There were 378 households, of which 39.4% had children under the age of 18 living with them, 42.1% were married couples living together, 16.1% had a female householder with no husband present, 9.3% had a male householder with no wife present, and 32.5% were non-families. 27.8% of all households were made up of individuals, and 8.7% had someone living alone who was 65 years of age or older. The average household size was 2.60 and the average family size was 3.10.

The median age in the town was 34 years. 30.5% of residents were under the age of 18; 8.5% were between the ages of 18 and 24; 25% were from 25 to 44; 25.1% were from 45 to 64; and 10.8% were 65 years of age or older. The gender makeup of the town was 50.9% male and 49.1% female.

===2000 census===
As of the 2000 census, there were 1,010 people, 409 households and 254 families living in the town. The population density was 1,251.5 PD/sqmi. There were 450 housing units at an average density of 557.6 /sqmi. The racial makeup of the town was 97.52% White, 0.40% African American, 0.10% Native American, 0.30% Asian, 0.20% Pacific Islander, 0.30% from other races, and 1.19% from two or more races. Hispanic or Latino of any race were 0.99% of the population.

There were 409 households, out of which 37.4% had children under the age of 18 living with them, 47.2% were married couples living together, 11.0% had a female householder with no husband present, and 37.7% were non-families. 31.8% of all households were made up of individuals, and 11.0% had someone living alone who was 65 years of age or older. The average household size was 2.47 and the average family size was 3.14.

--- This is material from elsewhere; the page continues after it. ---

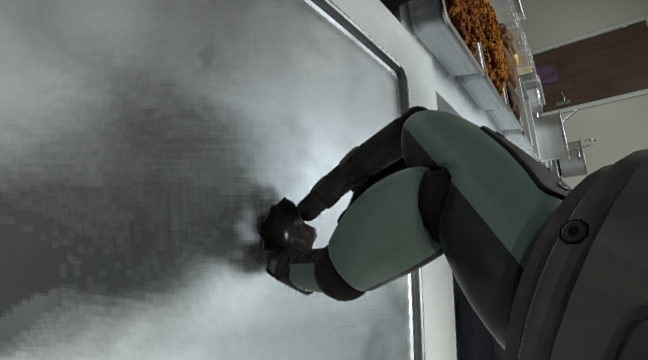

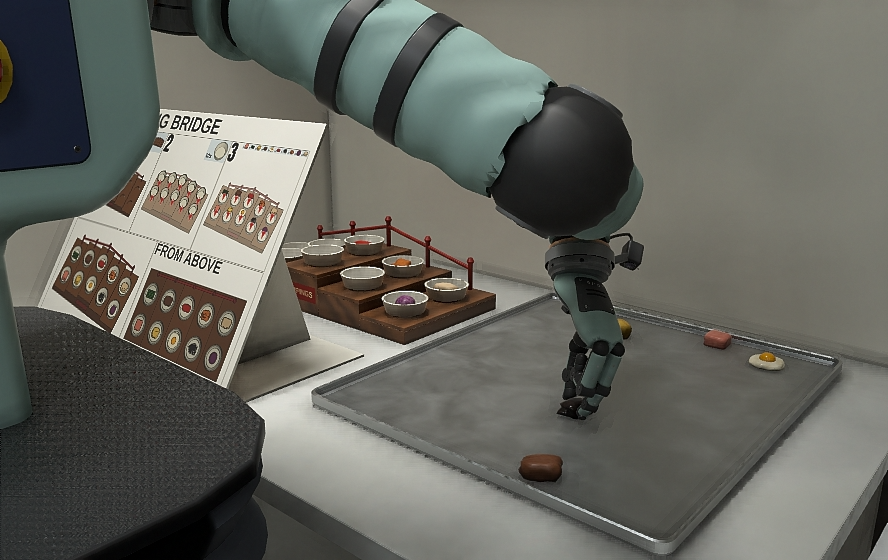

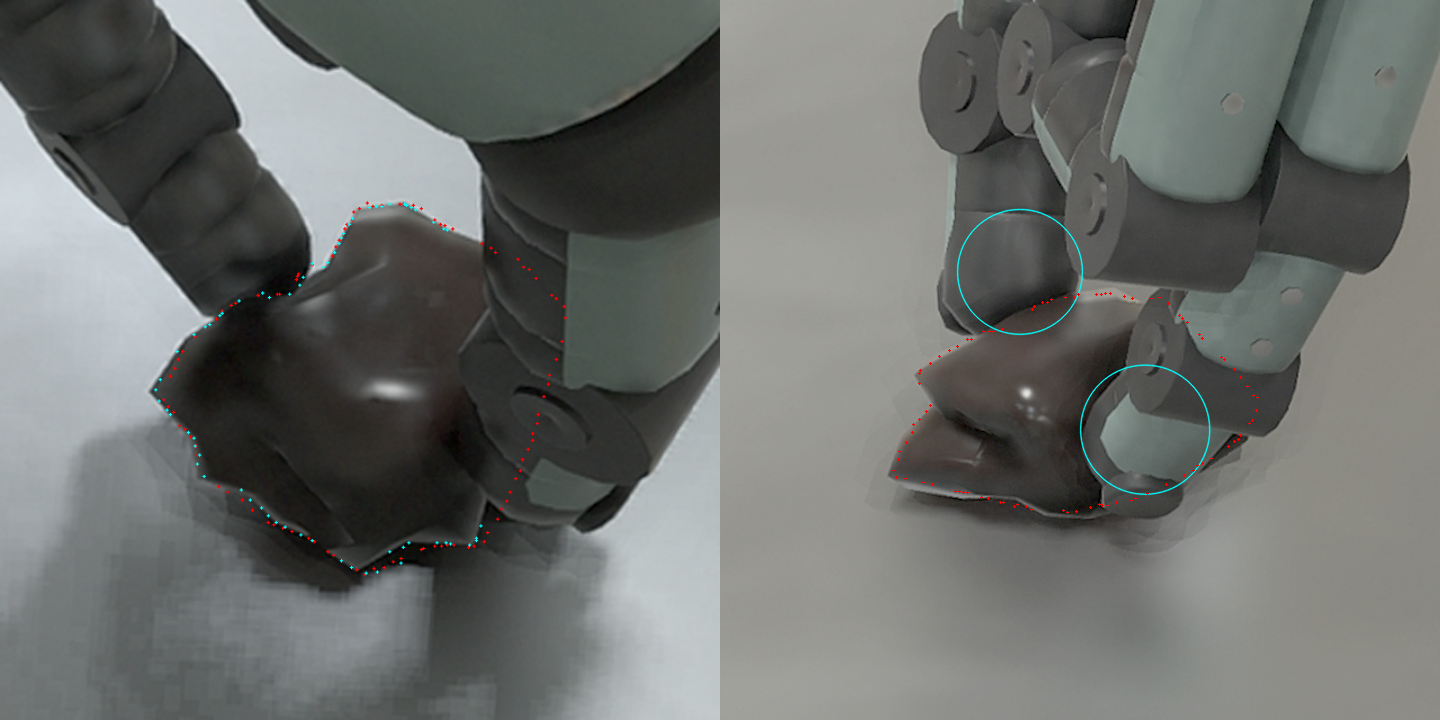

In the town, the population was spread out, with 30.5% under the age of 18, 9.6% from 18 to 24, 33.5% from 25 to 44, 16.6% from 45 to 64, and 9.8% who were 65 years of age or older. The median age was 30 years. For every 100 females, there were 99.2 males. For every 100 females age 18 and over, there were 95.0 males.

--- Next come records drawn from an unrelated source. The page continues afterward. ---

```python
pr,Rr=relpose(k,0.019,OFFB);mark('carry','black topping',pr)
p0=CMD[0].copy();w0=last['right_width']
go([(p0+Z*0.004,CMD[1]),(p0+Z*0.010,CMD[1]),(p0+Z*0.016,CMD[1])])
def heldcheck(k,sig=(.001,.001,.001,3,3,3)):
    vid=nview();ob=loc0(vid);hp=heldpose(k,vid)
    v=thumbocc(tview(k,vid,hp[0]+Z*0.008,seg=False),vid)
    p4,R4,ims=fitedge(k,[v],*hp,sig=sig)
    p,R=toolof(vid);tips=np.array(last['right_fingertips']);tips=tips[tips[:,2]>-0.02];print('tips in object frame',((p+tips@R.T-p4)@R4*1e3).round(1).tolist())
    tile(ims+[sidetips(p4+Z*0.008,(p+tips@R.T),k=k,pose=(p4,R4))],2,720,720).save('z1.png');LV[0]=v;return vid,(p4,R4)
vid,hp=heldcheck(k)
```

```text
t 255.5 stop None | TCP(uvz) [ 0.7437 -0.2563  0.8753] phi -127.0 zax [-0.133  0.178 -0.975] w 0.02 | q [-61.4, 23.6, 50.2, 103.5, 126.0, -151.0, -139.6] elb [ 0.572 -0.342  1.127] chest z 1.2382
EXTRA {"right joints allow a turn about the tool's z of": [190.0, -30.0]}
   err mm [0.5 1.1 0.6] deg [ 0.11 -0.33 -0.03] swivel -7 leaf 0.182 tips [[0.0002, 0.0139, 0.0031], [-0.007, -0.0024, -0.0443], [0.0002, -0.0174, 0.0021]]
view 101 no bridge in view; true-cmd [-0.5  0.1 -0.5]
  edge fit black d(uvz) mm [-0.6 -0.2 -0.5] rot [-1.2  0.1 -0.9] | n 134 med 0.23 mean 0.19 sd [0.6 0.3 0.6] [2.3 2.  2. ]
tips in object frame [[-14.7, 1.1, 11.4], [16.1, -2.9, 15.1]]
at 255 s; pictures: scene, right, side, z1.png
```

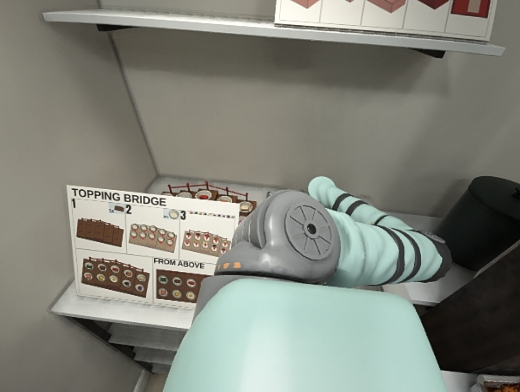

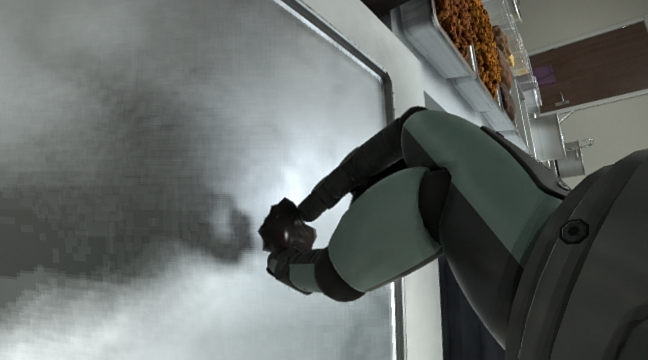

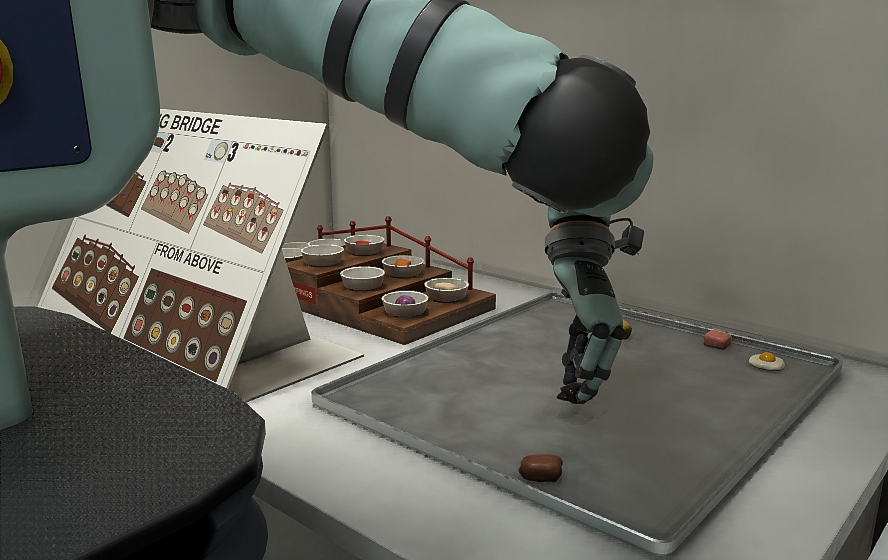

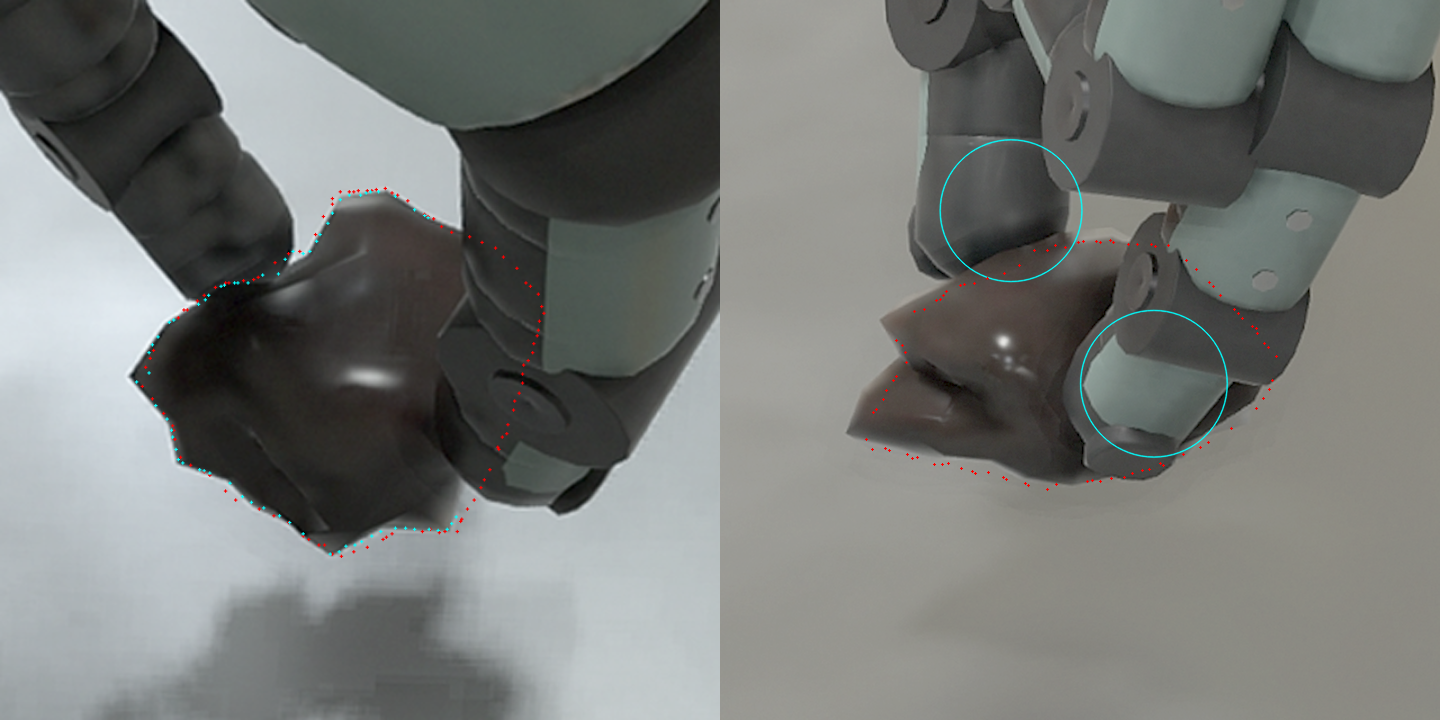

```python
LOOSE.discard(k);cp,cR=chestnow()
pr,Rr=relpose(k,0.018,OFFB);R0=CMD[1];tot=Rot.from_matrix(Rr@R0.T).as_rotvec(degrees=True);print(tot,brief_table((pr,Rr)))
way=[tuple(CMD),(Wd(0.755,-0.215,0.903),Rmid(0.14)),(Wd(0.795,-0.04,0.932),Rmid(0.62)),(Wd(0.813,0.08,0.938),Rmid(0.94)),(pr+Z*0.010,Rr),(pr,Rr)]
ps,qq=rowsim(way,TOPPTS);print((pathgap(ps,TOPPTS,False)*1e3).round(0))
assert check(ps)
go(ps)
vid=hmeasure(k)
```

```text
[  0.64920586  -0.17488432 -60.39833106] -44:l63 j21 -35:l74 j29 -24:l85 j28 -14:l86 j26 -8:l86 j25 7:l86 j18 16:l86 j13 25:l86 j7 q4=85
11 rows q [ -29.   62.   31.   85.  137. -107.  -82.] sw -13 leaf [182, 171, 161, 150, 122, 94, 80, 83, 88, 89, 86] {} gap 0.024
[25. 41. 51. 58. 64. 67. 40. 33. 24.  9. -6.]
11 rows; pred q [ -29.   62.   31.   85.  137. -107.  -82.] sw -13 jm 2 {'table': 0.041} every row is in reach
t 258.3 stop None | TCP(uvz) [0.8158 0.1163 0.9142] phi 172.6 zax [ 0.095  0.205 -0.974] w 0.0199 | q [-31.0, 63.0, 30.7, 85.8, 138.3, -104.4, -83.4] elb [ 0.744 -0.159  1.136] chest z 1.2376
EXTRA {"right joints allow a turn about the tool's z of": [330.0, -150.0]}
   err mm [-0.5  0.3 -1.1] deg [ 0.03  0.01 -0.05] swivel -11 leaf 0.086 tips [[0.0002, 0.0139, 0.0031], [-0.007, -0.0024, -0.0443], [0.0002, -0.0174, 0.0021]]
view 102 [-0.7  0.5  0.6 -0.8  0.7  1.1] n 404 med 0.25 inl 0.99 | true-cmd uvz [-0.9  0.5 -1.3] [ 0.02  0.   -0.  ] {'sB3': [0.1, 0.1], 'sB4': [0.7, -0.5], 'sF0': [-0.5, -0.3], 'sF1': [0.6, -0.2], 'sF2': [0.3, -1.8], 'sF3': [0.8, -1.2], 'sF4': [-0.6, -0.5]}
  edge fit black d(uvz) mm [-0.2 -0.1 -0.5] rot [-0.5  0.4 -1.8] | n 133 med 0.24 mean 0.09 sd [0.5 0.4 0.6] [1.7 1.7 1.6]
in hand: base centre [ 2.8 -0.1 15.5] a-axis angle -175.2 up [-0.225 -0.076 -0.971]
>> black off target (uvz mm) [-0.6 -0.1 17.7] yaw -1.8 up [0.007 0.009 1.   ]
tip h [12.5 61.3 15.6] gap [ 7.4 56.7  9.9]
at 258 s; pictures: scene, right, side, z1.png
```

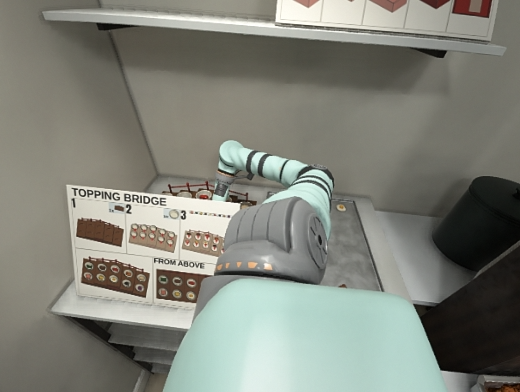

The median income for a household in the town was $35,893, and the median income for a family was $42,841. Males had a median income of $32,833 versus $23,208 for females. The per capita income for the town was $14,922. About 10.2% of families and 12.8% of the population were below the poverty line, including 16.3% of those under age 18 and 15.0% of those age 65 or over.